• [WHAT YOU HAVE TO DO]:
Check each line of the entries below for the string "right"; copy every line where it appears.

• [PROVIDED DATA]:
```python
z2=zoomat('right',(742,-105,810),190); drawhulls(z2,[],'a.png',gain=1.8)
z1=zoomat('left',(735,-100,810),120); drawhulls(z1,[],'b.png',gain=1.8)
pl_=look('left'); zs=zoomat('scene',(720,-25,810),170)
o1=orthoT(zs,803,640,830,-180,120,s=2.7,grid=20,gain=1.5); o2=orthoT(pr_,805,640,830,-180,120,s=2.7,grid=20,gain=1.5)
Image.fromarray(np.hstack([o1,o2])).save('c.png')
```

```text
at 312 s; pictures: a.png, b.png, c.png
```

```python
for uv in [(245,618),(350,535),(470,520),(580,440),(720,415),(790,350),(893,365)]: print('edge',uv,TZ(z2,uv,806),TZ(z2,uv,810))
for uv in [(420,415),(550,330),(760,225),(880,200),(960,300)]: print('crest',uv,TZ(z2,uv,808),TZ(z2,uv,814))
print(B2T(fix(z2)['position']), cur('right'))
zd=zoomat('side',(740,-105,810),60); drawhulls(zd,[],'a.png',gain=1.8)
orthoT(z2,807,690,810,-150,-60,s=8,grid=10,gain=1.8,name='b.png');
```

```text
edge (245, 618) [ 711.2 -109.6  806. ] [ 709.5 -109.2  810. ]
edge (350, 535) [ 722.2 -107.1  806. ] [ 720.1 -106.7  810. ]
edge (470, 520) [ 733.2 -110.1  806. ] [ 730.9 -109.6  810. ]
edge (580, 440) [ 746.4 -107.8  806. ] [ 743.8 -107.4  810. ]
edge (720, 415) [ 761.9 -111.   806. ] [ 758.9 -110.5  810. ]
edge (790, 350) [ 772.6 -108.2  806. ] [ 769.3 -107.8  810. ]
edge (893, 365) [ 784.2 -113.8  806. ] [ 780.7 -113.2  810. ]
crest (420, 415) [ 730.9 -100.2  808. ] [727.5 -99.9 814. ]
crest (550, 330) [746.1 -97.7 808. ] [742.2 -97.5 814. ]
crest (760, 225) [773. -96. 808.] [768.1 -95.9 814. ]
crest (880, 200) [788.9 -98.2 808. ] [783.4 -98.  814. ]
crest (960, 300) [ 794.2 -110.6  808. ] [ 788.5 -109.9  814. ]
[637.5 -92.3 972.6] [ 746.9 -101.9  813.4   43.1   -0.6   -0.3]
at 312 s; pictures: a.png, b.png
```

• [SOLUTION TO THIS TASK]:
z2=zoomat('right',(742,-105,810),190); drawhulls(z2,[],'a.png',gain=1.8)
print(B2T(fix(z2)['position']), cur('right'))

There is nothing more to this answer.